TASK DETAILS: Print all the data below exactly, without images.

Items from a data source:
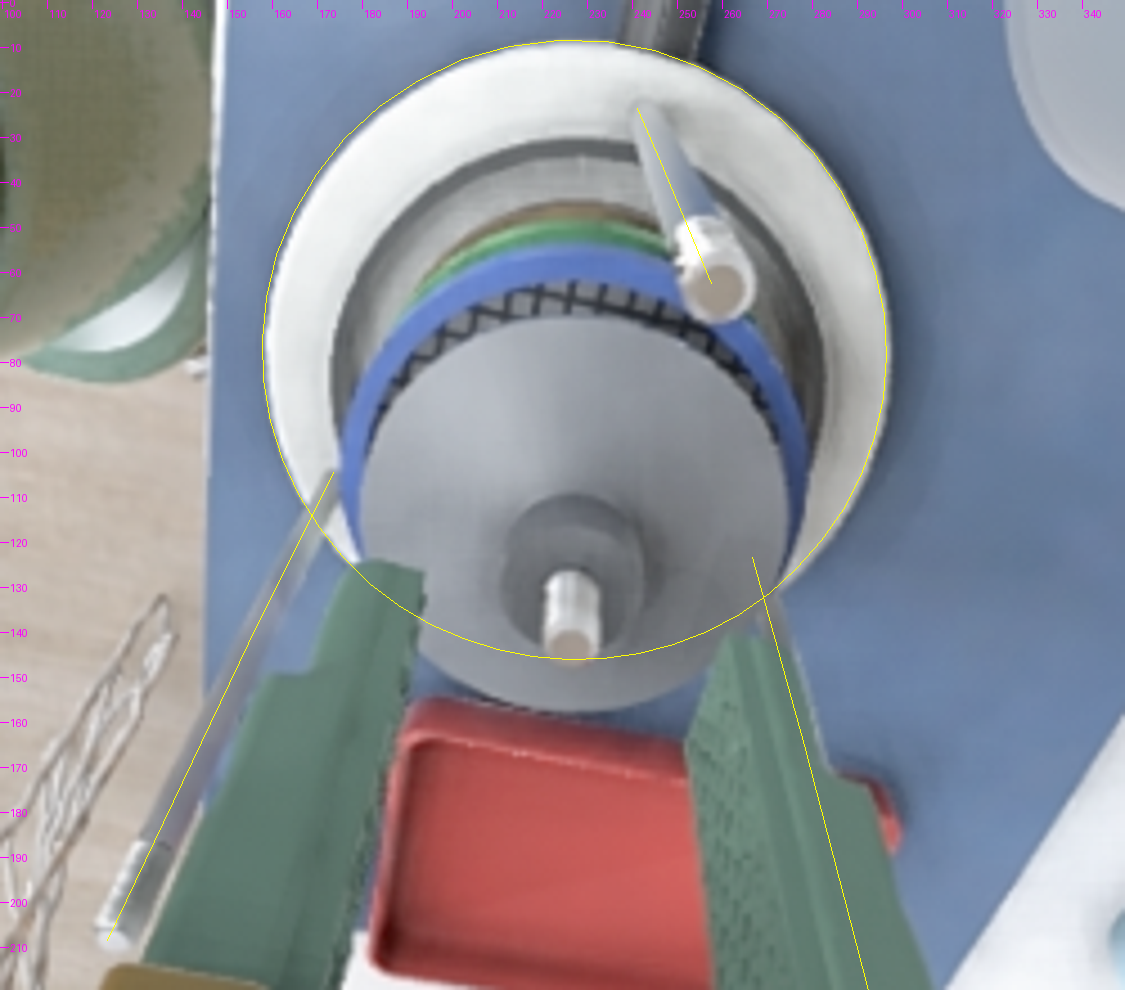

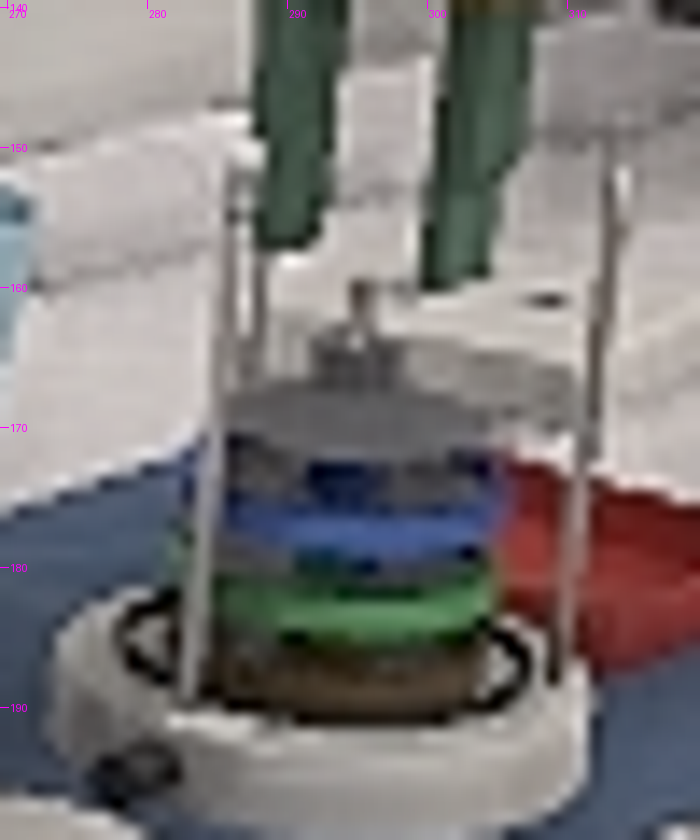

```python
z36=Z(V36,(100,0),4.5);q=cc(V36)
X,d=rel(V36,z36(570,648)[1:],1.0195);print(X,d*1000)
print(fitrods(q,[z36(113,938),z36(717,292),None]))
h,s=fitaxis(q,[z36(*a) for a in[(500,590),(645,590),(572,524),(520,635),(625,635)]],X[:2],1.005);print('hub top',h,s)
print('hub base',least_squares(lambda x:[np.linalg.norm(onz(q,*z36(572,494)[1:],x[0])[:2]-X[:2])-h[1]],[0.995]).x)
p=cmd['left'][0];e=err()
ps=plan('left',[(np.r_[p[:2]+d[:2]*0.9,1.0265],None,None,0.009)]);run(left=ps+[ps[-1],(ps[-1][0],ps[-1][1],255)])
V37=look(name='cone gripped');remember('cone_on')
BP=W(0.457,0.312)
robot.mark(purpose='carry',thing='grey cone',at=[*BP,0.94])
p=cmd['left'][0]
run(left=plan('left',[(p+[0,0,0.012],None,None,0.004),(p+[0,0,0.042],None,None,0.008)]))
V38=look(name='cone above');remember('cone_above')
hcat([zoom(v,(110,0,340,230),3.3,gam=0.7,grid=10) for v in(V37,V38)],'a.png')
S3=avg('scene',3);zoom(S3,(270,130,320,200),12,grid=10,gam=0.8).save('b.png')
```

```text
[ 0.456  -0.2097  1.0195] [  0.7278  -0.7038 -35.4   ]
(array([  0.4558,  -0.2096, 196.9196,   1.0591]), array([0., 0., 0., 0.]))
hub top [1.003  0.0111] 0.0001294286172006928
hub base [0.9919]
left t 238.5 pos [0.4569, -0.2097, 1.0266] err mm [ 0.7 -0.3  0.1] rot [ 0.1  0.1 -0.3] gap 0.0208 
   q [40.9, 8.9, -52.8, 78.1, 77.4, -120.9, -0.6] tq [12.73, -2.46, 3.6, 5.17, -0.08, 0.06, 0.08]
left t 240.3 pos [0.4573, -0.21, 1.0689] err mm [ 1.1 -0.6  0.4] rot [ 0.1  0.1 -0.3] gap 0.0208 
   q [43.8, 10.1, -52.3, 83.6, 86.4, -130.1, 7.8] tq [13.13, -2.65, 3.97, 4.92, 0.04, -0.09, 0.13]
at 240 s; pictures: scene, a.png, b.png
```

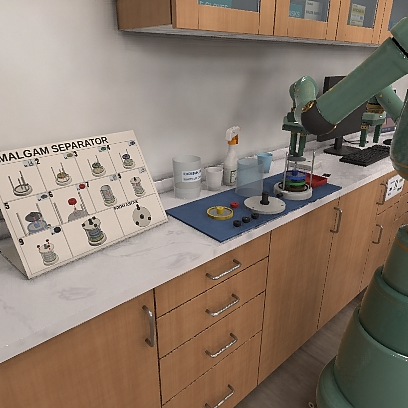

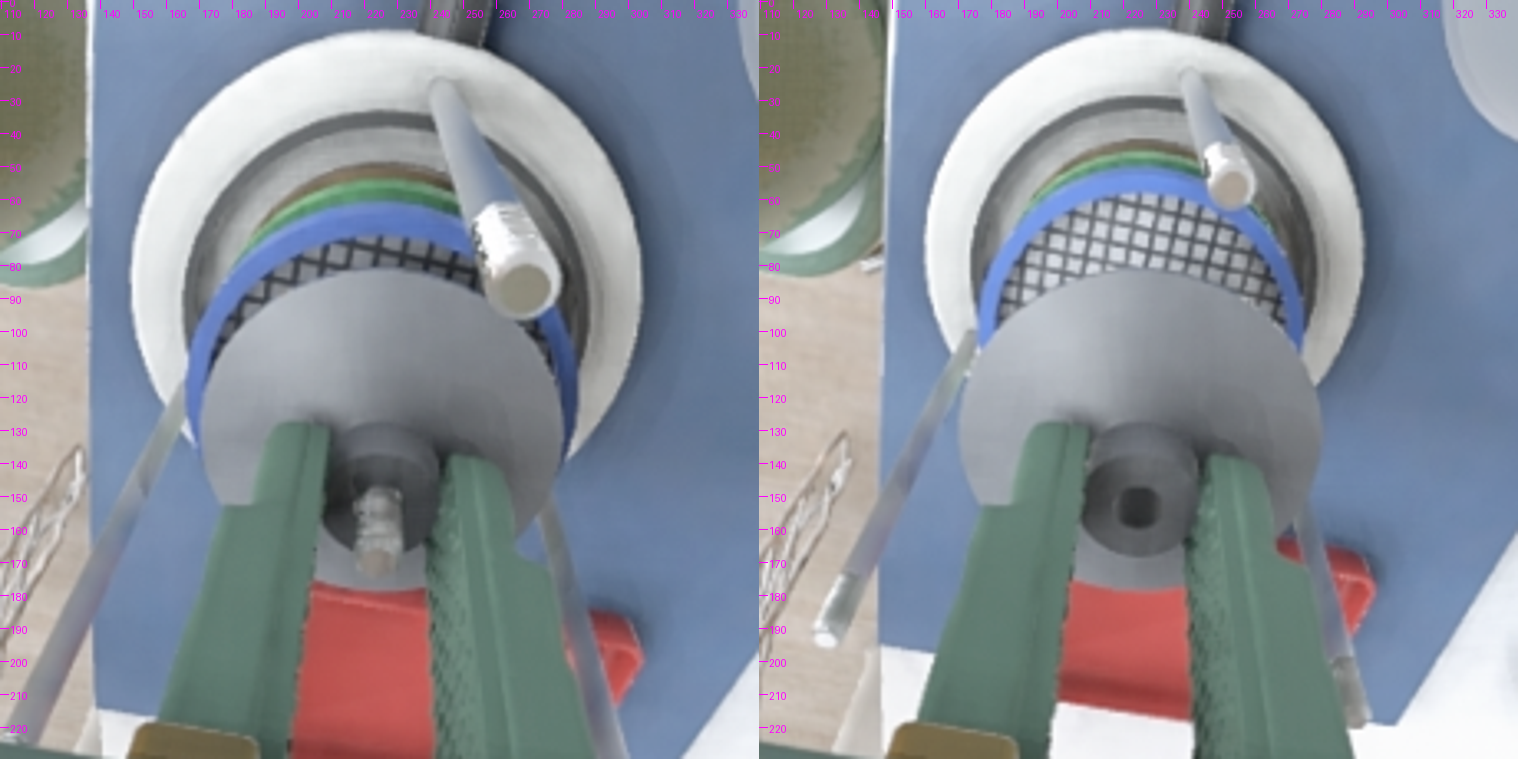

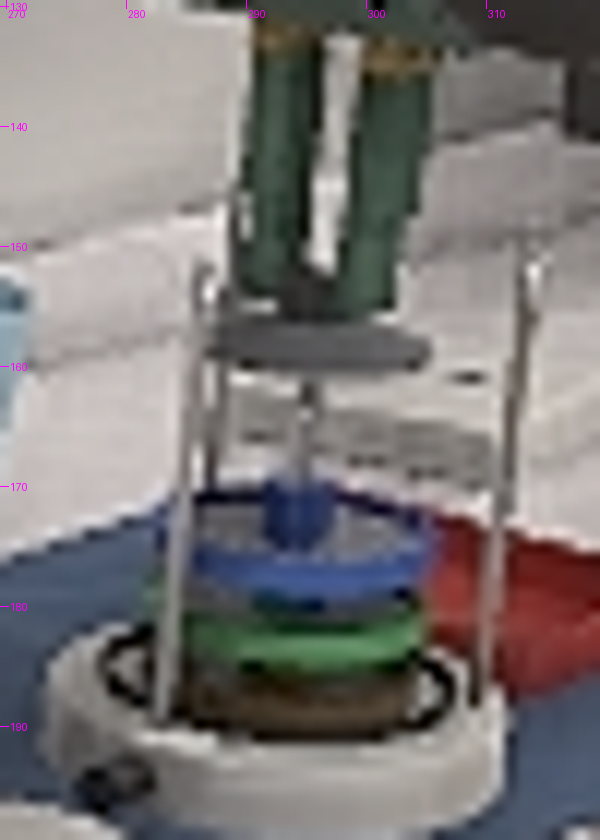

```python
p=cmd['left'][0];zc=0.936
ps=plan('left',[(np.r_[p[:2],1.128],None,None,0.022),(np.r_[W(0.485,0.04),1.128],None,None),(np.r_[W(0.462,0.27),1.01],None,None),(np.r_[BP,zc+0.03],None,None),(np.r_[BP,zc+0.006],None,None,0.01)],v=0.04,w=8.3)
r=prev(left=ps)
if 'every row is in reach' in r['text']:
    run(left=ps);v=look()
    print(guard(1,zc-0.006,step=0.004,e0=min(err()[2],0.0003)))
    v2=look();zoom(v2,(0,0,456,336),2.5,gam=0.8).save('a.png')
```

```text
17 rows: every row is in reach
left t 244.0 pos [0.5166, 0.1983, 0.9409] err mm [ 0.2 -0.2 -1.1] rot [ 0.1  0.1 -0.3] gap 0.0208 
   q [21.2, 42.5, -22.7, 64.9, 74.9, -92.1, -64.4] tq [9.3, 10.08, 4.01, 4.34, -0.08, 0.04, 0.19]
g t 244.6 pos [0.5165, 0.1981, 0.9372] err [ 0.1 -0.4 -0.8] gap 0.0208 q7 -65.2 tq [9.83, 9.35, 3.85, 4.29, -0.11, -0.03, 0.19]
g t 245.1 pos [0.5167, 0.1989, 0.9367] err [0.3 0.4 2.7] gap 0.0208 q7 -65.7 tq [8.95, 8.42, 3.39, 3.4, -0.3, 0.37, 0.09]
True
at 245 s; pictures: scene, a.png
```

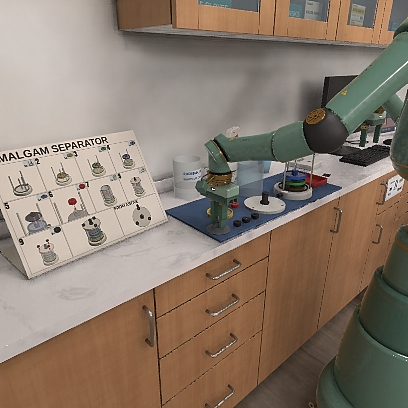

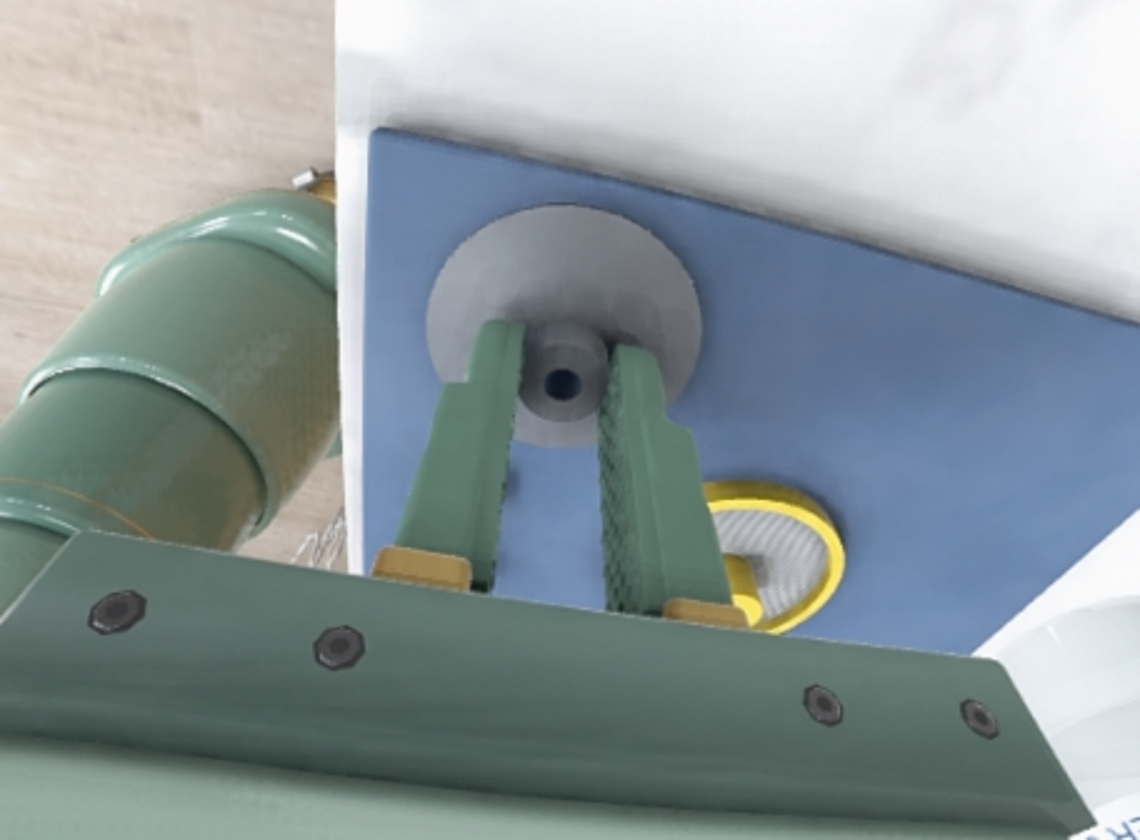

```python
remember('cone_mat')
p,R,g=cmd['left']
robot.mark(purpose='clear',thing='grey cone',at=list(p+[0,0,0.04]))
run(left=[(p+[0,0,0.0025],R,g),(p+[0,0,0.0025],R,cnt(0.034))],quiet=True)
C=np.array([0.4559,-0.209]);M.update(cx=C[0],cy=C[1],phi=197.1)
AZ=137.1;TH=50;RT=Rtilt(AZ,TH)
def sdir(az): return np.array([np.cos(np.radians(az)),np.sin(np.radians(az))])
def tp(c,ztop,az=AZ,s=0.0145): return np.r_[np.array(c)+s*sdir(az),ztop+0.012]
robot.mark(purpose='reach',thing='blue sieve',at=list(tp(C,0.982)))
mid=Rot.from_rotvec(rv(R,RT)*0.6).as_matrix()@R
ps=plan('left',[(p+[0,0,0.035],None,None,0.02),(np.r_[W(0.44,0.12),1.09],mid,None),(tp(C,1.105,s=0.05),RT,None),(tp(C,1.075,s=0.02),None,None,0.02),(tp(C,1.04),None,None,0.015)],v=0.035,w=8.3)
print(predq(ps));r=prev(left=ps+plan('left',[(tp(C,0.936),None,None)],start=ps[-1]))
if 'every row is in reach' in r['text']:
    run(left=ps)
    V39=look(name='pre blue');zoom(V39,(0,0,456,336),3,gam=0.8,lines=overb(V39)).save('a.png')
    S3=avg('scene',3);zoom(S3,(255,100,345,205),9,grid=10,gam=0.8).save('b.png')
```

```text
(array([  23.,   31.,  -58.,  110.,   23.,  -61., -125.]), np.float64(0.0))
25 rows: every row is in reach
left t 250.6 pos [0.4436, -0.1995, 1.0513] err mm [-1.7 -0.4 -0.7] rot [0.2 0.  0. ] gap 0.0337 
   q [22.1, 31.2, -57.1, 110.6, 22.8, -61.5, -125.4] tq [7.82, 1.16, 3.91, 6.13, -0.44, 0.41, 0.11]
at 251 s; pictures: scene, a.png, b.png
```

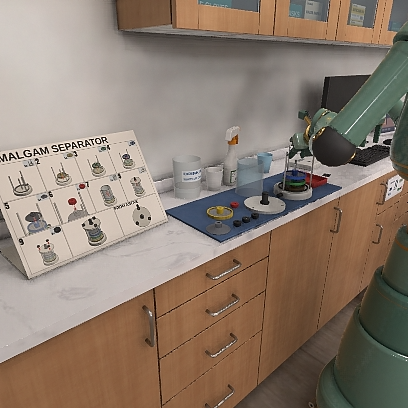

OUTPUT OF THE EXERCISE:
```python
z36=Z(V36,(100,0),4.5);q=cc(V36)
X,d=rel(V36,z36(570,648)[1:],1.0195);print(X,d*1000)
print(fitrods(q,[z36(113,938),z36(717,292),None]))
h,s=fitaxis(q,[z36(*a) for a in[(500,590),(645,590),(572,524),(520,635),(625,635)]],X[:2],1.005);print('hub top',h,s)
print('hub base',least_squares(lambda x:[np.linalg.norm(onz(q,*z36(572,494)[1:],x[0])[:2]-X[:2])-h[1]],[0.995]).x)
p=cmd['left'][0];e=err()
ps=plan('left',[(np.r_[p[:2]+d[:2]*0.9,1.0265],None,None,0.009)]);run(left=ps+[ps[-1],(ps[-1][0],ps[-1][1],255)])
V37=look(name='cone gripped');remember('cone_on')
BP=W(0.457,0.312)
robot.mark(purpose='carry',thing='grey cone',at=[*BP,0.94])
p=cmd['left'][0]
run(left=plan('left',[(p+[0,0,0.012],None,None,0.004),(p+[0,0,0.042],None,None,0.008)]))
V38=look(name='cone above');remember('cone_above')
hcat([zoom(v,(110,0,340,230),3.3,gam=0.7,grid=10) for v in(V37,V38)],'a.png')
S3=avg('scene',3);zoom(S3,(270,130,320,200),12,grid=10,gam=0.8).save('b.png')
```

```text
[ 0.456  -0.2097  1.0195] [  0.7278  -0.7038 -35.4   ]
(array([  0.4558,  -0.2096, 196.9196,   1.0591]), array([0., 0., 0., 0.]))
hub top [1.003  0.0111] 0.0001294286172006928
hub base [0.9919]
left t 238.5 pos [0.4569, -0.2097, 1.0266] err mm [ 0.7 -0.3  0.1] rot [ 0.1  0.1 -0.3] gap 0.0208 
   q [40.9, 8.9, -52.8, 78.1, 77.4, -120.9, -0.6] tq [12.73, -2.46, 3.6, 5.17, -0.08, 0.06, 0.08]
left t 240.3 pos [0.4573, -0.21, 1.0689] err mm [ 1.1 -0.6  0.4] rot [ 0.1  0.1 -0.3] gap 0.0208 
   q [43.8, 10.1, -52.3, 83.6, 86.4, -130.1, 7.8] tq [13.13, -2.65, 3.97, 4.92, 0.04, -0.09, 0.13]
at 240 s; pictures: scene, a.png, b.png
```




```python
p=cmd['left'][0];zc=0.936
ps=plan('left',[(np.r_[p[:2],1.128],None,None,0.022),(np.r_[W(0.485,0.04),1.128],None,None),(np.r_[W(0.462,0.27),1.01],None,None),(np.r_[BP,zc+0.03],None,None),(np.r_[BP,zc+0.006],None,None,0.01)],v=0.04,w=8.3)
r=prev(left=ps)
if 'every row is in reach' in r['text']:
    run(left=ps);v=look()
    print(guard(1,zc-0.006,step=0.004,e0=min(err()[2],0.0003)))
    v2=look();zoom(v2,(0,0,456,336),2.5,gam=0.8).save('a.png')
```

```text
17 rows: every row is in reach
left t 244.0 pos [0.5166, 0.1983, 0.9409] err mm [ 0.2 -0.2 -1.1] rot [ 0.1  0.1 -0.3] gap 0.0208 
   q [21.2, 42.5, -22.7, 64.9, 74.9, -92.1, -64.4] tq [9.3, 10.08, 4.01, 4.34, -0.08, 0.04, 0.19]
g t 244.6 pos [0.5165, 0.1981, 0.9372] err [ 0.1 -0.4 -0.8] gap 0.0208 q7 -65.2 tq [9.83, 9.35, 3.85, 4.29, -0.11, -0.03, 0.19]
g t 245.1 pos [0.5167, 0.1989, 0.9367] err [0.3 0.4 2.7] gap 0.0208 q7 -65.7 tq [8.95, 8.42, 3.39, 3.4, -0.3, 0.37, 0.09]
True
at 245 s; pictures: scene, a.png
```



```python
remember('cone_mat')
p,R,g=cmd['left']
robot.mark(purpose='clear',thing='grey cone',at=list(p+[0,0,0.04]))
run(left=[(p+[0,0,0.0025],R,g),(p+[0,0,0.0025],R,cnt(0.034))],quiet=True)
C=np.array([0.4559,-0.209]);M.update(cx=C[0],cy=C[1],phi=197.1)
AZ=137.1;TH=50;RT=Rtilt(AZ,TH)
def sdir(az): return np.array([np.cos(np.radians(az)),np.sin(np.radians(az))])
def tp(c,ztop,az=AZ,s=0.0145): return np.r_[np.array(c)+s*sdir(az),ztop+0.012]
robot.mark(purpose='reach',thing='blue sieve',at=list(tp(C,0.982)))
mid=Rot.from_rotvec(rv(R,RT)*0.6).as_matrix()@R
ps=plan('left',[(p+[0,0,0.035],None,None,0.02),(np.r_[W(0.44,0.12),1.09],mid,None),(tp(C,1.105,s=0.05),RT,None),(tp(C,1.075,s=0.02),None,None,0.02),(tp(C,1.04),None,None,0.015)],v=0.035,w=8.3)
print(predq(ps));r=prev(left=ps+plan('left',[(tp(C,0.936),None,None)],start=ps[-1]))
if 'every row is in reach' in r['text']:
    run(left=ps)
    V39=look(name='pre blue');zoom(V39,(0,0,456,336),3,gam=0.8,lines=overb(V39)).save('a.png')
    S3=avg('scene',3);zoom(S3,(255,100,345,205),9,grid=10,gam=0.8).save('b.png')
```

```text
(array([  23.,   31.,  -58.,  110.,   23.,  -61., -125.]), np.float64(0.0))
25 rows: every row is in reach
left t 250.6 pos [0.4436, -0.1995, 1.0513] err mm [-1.7 -0.4 -0.7] rot [0.2 0.  0. ] gap 0.0337 
   q [22.1, 31.2, -57.1, 110.6, 22.8, -61.5, -125.4] tq [7.82, 1.16, 3.91, 6.13, -0.44, 0.41, 0.11]
at 251 s; pictures: scene, a.png, b.png
```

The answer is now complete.